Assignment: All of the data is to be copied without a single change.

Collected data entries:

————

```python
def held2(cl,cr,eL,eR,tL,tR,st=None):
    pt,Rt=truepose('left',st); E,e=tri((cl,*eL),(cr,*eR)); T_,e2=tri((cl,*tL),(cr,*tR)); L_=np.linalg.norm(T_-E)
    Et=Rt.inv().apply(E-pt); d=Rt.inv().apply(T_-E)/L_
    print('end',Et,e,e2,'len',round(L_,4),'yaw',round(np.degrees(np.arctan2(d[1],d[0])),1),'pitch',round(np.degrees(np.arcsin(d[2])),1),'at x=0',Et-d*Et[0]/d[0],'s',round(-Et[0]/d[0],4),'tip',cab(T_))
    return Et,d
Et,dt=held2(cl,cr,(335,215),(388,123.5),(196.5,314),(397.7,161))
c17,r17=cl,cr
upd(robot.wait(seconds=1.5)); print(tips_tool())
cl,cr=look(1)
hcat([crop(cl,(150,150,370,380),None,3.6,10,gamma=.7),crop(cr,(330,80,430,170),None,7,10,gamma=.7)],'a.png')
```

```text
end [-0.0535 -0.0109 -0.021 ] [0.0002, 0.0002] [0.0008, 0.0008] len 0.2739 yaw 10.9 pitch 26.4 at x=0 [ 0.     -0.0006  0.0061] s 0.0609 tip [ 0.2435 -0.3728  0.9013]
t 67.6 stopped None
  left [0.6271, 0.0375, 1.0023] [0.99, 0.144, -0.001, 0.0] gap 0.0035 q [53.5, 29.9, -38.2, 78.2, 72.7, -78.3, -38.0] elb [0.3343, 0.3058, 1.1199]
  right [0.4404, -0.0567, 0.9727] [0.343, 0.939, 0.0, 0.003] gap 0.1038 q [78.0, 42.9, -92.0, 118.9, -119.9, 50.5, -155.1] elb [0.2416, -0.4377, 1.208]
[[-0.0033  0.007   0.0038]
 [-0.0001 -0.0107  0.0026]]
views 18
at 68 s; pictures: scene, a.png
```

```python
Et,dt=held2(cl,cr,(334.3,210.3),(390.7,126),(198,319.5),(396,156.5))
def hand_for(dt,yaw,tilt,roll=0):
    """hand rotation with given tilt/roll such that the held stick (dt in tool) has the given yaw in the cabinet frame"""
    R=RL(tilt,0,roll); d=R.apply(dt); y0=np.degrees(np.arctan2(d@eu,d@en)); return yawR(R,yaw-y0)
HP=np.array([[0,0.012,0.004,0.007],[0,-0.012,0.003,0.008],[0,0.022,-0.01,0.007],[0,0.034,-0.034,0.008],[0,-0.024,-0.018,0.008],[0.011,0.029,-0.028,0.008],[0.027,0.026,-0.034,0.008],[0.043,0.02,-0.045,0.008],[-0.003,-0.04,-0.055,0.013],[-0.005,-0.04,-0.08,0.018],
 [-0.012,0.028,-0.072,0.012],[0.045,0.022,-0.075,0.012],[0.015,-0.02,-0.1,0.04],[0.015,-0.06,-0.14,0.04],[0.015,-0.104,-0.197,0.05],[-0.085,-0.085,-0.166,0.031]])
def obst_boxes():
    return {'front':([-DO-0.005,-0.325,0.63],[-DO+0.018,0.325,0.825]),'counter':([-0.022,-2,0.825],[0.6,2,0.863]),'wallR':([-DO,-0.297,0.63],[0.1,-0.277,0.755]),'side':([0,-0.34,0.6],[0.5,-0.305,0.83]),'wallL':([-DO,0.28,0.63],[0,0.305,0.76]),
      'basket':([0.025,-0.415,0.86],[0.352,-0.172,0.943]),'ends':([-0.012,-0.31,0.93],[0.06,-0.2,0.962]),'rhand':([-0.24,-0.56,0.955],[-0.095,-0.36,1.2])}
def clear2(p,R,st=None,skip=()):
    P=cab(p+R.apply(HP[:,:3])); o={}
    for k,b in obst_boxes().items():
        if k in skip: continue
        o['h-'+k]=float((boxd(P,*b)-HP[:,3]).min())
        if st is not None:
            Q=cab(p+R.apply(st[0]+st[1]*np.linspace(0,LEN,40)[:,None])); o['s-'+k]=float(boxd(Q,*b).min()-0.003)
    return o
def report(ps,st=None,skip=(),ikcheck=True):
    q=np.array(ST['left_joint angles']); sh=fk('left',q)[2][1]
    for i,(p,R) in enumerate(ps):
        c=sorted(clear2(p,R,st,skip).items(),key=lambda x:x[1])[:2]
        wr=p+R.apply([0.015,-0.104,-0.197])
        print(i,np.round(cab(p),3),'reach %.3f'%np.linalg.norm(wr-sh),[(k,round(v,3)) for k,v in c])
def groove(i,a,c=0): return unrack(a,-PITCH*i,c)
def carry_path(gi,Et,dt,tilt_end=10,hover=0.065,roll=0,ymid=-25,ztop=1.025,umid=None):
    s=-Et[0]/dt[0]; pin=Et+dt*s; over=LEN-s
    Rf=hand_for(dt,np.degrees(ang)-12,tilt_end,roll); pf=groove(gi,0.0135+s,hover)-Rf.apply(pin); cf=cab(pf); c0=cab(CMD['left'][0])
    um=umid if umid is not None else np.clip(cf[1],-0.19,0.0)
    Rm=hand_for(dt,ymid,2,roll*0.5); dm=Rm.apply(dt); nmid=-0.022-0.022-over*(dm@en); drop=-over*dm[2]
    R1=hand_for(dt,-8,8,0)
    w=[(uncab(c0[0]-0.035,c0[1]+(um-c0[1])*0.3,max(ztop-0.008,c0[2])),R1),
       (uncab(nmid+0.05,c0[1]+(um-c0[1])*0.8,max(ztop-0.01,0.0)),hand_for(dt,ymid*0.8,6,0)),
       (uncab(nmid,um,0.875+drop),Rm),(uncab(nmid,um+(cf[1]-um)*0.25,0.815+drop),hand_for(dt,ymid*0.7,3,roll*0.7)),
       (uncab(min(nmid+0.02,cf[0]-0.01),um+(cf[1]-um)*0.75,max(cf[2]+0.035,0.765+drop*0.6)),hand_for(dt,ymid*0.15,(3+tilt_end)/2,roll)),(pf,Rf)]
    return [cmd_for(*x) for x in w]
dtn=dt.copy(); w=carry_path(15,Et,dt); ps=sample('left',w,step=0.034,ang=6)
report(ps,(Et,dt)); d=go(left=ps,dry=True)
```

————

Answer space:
```python
def held2(cl,cr,eL,eR,tL,tR,st=None):
    pt,Rt=truepose('left',st); E,e=tri((cl,*eL),(cr,*eR)); T_,e2=tri((cl,*tL),(cr,*tR)); L_=np.linalg.norm(T_-E)
    Et=Rt.inv().apply(E-pt); d=Rt.inv().apply(T_-E)/L_
    print('end',Et,e,e2,'len',round(L_,4),'yaw',round(np.degrees(np.arctan2(d[1],d[0])),1),'pitch',round(np.degrees(np.arcsin(d[2])),1),'at x=0',Et-d*Et[0]/d[0],'s',round(-Et[0]/d[0],4),'tip',cab(T_))
    return Et,d
Et,dt=held2(cl,cr,(335,215),(388,123.5),(196.5,314),(397.7,161))
c17,r17=cl,cr
upd(robot.wait(seconds=1.5)); print(tips_tool())
cl,cr=look(1)
hcat([crop(cl,(150,150,370,380),None,3.6,10,gamma=.7),crop(cr,(330,80,430,170),None,7,10,gamma=.7)],'a.png')
```

```text
end [-0.0535 -0.0109 -0.021 ] [0.0002, 0.0002] [0.0008, 0.0008] len 0.2739 yaw 10.9 pitch 26.4 at x=0 [ 0.     -0.0006  0.0061] s 0.0609 tip [ 0.2435 -0.3728  0.9013]
t 67.6 stopped None
  left [0.6271, 0.0375, 1.0023] [0.99, 0.144, -0.001, 0.0] gap 0.0035 q [53.5, 29.9, -38.2, 78.2, 72.7, -78.3, -38.0] elb [0.3343, 0.3058, 1.1199]
  right [0.4404, -0.0567, 0.9727] [0.343, 0.939, 0.0, 0.003] gap 0.1038 q [78.0, 42.9, -92.0, 118.9, -119.9, 50.5, -155.1] elb [0.2416, -0.4377, 1.208]
[[-0.0033  0.007   0.0038]
 [-0.0001 -0.0107  0.0026]]
views 18
at 68 s; pictures: scene, a.png
```

```python
Et,dt=held2(cl,cr,(334.3,210.3),(390.7,126),(198,319.5),(396,156.5))
def hand_for(dt,yaw,tilt,roll=0):
    """hand rotation with given tilt/roll such that the held stick (dt in tool) has the given yaw in the cabinet frame"""
    R=RL(tilt,0,roll); d=R.apply(dt); y0=np.degrees(np.arctan2(d@eu,d@en)); return yawR(R,yaw-y0)
HP=np.array([[0,0.012,0.004,0.007],[0,-0.012,0.003,0.008],[0,0.022,-0.01,0.007],[0,0.034,-0.034,0.008],[0,-0.024,-0.018,0.008],[0.011,0.029,-0.028,0.008],[0.027,0.026,-0.034,0.008],[0.043,0.02,-0.045,0.008],[-0.003,-0.04,-0.055,0.013],[-0.005,-0.04,-0.08,0.018],
 [-0.012,0.028,-0.072,0.012],[0.045,0.022,-0.075,0.012],[0.015,-0.02,-0.1,0.04],[0.015,-0.06,-0.14,0.04],[0.015,-0.104,-0.197,0.05],[-0.085,-0.085,-0.166,0.031]])
def obst_boxes():
    return {'front':([-DO-0.005,-0.325,0.63],[-DO+0.018,0.325,0.825]),'counter':([-0.022,-2,0.825],[0.6,2,0.863]),'wallR':([-DO,-0.297,0.63],[0.1,-0.277,0.755]),'side':([0,-0.34,0.6],[0.5,-0.305,0.83]),'wallL':([-DO,0.28,0.63],[0,0.305,0.76]),
      'basket':([0.025,-0.415,0.86],[0.352,-0.172,0.943]),'ends':([-0.012,-0.31,0.93],[0.06,-0.2,0.962]),'rhand':([-0.24,-0.56,0.955],[-0.095,-0.36,1.2])}
def clear2(p,R,st=None,skip=()):
    P=cab(p+R.apply(HP[:,:3])); o={}
    for k,b in obst_boxes().items():
        if k in skip: continue
        o['h-'+k]=float((boxd(P,*b)-HP[:,3]).min())
        if st is not None:
            Q=cab(p+R.apply(st[0]+st[1]*np.linspace(0,LEN,40)[:,None])); o['s-'+k]=float(boxd(Q,*b).min()-0.003)
    return o
def report(ps,st=None,skip=(),ikcheck=True):
    q=np.array(ST['left_joint angles']); sh=fk('left',q)[2][1]
    for i,(p,R) in enumerate(ps):
        c=sorted(clear2(p,R,st,skip).items(),key=lambda x:x[1])[:2]
        wr=p+R.apply([0.015,-0.104,-0.197])
        print(i,np.round(cab(p),3),'reach %.3f'%np.linalg.norm(wr-sh),[(k,round(v,3)) for k,v in c])
def groove(i,a,c=0): return unrack(a,-PITCH*i,c)
def carry_path(gi,Et,dt,tilt_end=10,hover=0.065,roll=0,ymid=-25,ztop=1.025,umid=None):
    s=-Et[0]/dt[0]; pin=Et+dt*s; over=LEN-s
    Rf=hand_for(dt,np.degrees(ang)-12,tilt_end,roll); pf=groove(gi,0.0135+s,hover)-Rf.apply(pin); cf=cab(pf); c0=cab(CMD['left'][0])
    um=umid if umid is not None else np.clip(cf[1],-0.19,0.0)
    Rm=hand_for(dt,ymid,2,roll*0.5); dm=Rm.apply(dt); nmid=-0.022-0.022-over*(dm@en); drop=-over*dm[2]
    R1=hand_for(dt,-8,8,0)
    w=[(uncab(c0[0]-0.035,c0[1]+(um-c0[1])*0.3,max(ztop-0.008,c0[2])),R1),
       (uncab(nmid+0.05,c0[1]+(um-c0[1])*0.8,max(ztop-0.01,0.0)),hand_for(dt,ymid*0.8,6,0)),
       (uncab(nmid,um,0.875+drop),Rm),(uncab(nmid,um+(cf[1]-um)*0.25,0.815+drop),hand_for(dt,ymid*0.7,3,roll*0.7)),
       (uncab(min(nmid+0.02,cf[0]-0.01),um+(cf[1]-um)*0.75,max(cf[2]+0.035,0.765+drop*0.6)),hand_for(dt,ymid*0.15,(3+tilt_end)/2,roll)),(pf,Rf)]
    return [cmd_for(*x) for x in w]
dtn=dt.copy(); w=carry_path(15,Et,dt); ps=sample('left',w,step=0.034,ang=6)
report(ps,(Et,dt)); d=go(left=ps,dry=True)
```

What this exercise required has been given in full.